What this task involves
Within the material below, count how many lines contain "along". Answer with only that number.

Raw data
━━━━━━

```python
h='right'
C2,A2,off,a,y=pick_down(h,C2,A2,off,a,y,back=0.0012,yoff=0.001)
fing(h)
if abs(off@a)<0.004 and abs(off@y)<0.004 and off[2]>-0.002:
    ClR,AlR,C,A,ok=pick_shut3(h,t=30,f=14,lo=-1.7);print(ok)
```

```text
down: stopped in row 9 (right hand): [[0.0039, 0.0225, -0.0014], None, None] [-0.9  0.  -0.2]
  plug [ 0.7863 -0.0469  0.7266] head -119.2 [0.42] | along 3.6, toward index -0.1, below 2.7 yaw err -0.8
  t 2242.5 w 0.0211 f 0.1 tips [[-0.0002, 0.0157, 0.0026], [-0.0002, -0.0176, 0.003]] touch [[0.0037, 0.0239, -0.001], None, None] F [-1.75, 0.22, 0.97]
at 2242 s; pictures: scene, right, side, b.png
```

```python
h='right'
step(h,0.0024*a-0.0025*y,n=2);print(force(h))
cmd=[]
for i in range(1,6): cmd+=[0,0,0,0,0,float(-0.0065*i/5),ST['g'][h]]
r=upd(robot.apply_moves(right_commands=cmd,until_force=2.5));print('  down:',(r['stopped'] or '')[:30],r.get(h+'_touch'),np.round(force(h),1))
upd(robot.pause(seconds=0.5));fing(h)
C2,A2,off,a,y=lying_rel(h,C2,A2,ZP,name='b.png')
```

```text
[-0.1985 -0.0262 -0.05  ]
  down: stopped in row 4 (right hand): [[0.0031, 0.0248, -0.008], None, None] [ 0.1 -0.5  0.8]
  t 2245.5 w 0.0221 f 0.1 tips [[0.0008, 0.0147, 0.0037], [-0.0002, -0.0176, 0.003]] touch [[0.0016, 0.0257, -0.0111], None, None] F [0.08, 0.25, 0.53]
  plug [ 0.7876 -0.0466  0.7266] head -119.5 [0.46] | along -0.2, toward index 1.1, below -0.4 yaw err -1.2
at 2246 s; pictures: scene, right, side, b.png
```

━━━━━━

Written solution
2